At 18, you took my college from me. You sent me to the hospital, you robbed me of my experience. I lived in a hospital, isolated from the world, because you were too selfish to let me live.
At 19, you tried to take my life. This slow murder wasn’t quick enough, I suppose.
You’re very much a part of me, but I am no longer a part of you. You know my family all too well. You’ve come on every vacation, come to every holiday since I can remember.
In Europe you were selfish. In Europe, I was too fat to enjoy the flavors and the culture. I was too weak, too lonely, too sad to be without you, I wouldn’t be able to control my emotions if I didn’t have you. On my birthdays, you stole my cake. You made me look at my family, my grandparents, and say no. I did not want this. On Halloween, you sent me to the ER and put me on an IV and stole yet another memory. On Christmas, you stole everything. I will never forgive you, never, for stealing Christmas.
You’ve made me mean, you’ve made me hurtful. You made me one of the nastiest people I knew, to the people I love more than anything.
Ironically, you’ve made me stronger. You have not made me weak. You didn’t cut my wings, you fed them, and helped them grow. It was you that made me strong enough to leave you.

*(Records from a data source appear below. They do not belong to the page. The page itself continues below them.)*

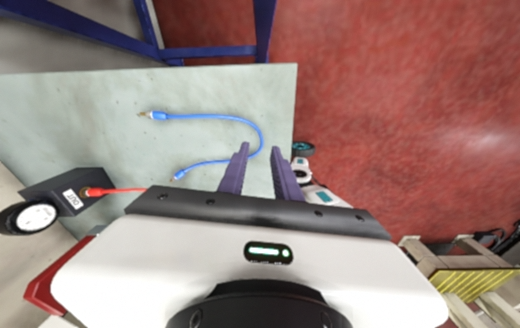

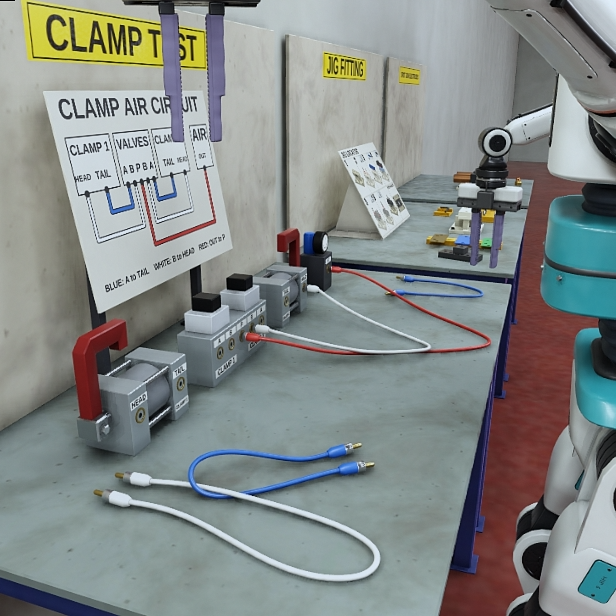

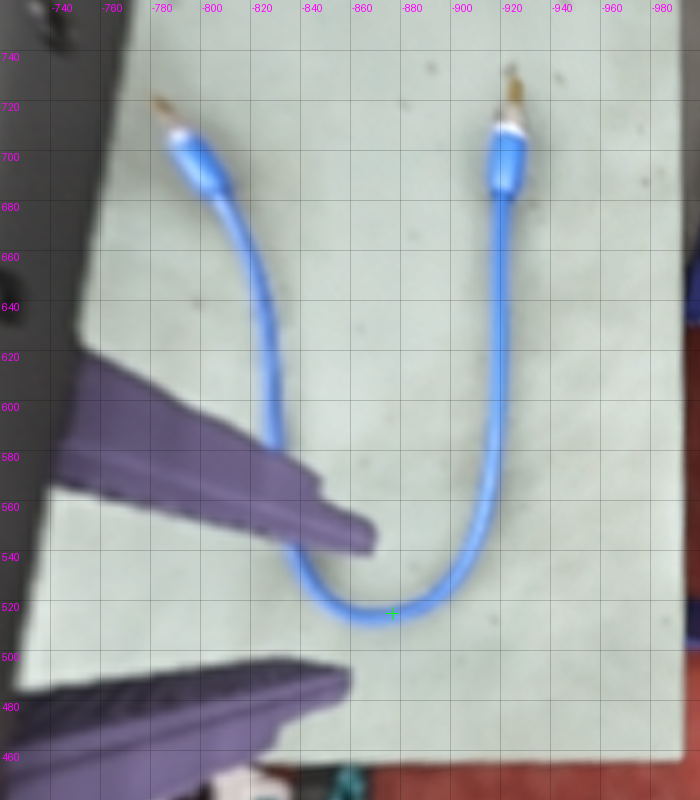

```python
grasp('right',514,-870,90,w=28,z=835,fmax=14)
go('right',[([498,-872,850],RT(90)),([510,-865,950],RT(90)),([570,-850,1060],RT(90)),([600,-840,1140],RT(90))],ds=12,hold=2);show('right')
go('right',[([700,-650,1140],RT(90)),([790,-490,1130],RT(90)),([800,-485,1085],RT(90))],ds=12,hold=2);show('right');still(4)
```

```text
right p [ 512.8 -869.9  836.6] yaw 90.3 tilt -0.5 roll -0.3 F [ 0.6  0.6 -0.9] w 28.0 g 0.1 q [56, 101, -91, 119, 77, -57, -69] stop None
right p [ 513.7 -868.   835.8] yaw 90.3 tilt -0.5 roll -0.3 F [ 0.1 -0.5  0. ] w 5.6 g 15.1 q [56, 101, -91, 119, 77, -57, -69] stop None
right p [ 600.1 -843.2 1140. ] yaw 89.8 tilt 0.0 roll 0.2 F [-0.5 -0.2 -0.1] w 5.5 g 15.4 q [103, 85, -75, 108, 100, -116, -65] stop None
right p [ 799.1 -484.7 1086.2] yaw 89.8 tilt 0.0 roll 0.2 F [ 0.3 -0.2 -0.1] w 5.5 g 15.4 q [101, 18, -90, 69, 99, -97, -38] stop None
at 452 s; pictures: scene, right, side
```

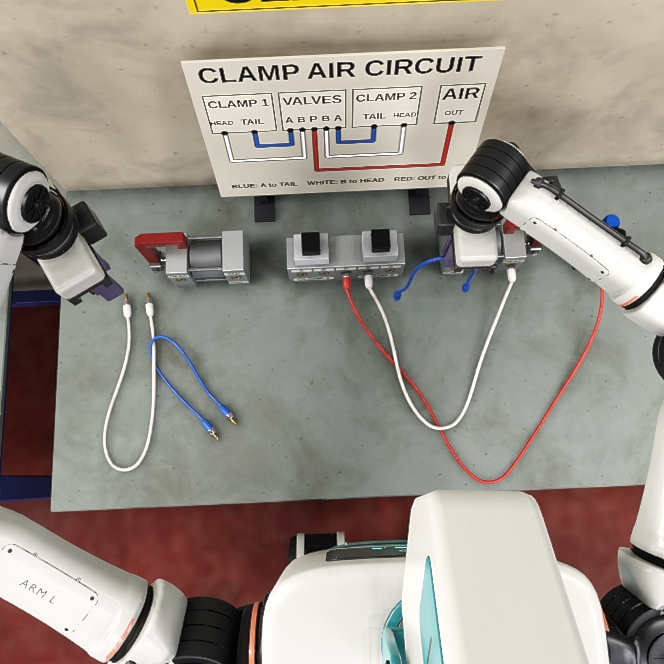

You sent me to hell, but it’s time for me to go home. It’s time for my siblings to have their sister back. They don’t really like you, and I like them more than you. So it’s time for you to go. It’s time for my parents to have their daughter back. They’ve seen me at my weakest, at my strongest, and they have loved me through it all. You only love me at my weakest, and that’s something I can’t maintain. They hate you, and it’s time to make them proud. It’s time for my boyfriend to have the girl he sees most of the time, all of the time. He may not know me without you, but I do, and that’s who I want him to know. It’s time for me to have me back. It’s time for me to love me, unlike the way you “love” me. I’ve had my fill of abusive relationships, and I’m ready to be without you. I do not need you.
I will probably see you around. You’ll wave to me in the grocery store and tell me to turn the container so I can see the label. You’ll poke my fat as I study and tell me that there are more important things. You’ll watch me as I workout, laughing. You’ll see me out with my friends and try to pull me away. Sometimes, you might win. You might. But you need to know that your losses are beginning to outweigh your wins. Your shackles are loosening, and I’m preparing to break free.
I know you won’t let me go without a fight, without a battle, but seven years of you has made me strong. Seven years of doctors, needles, therapy, and abuse have made me resent you. So just know, old “friend”—we’re done. And you’ll need to accept that.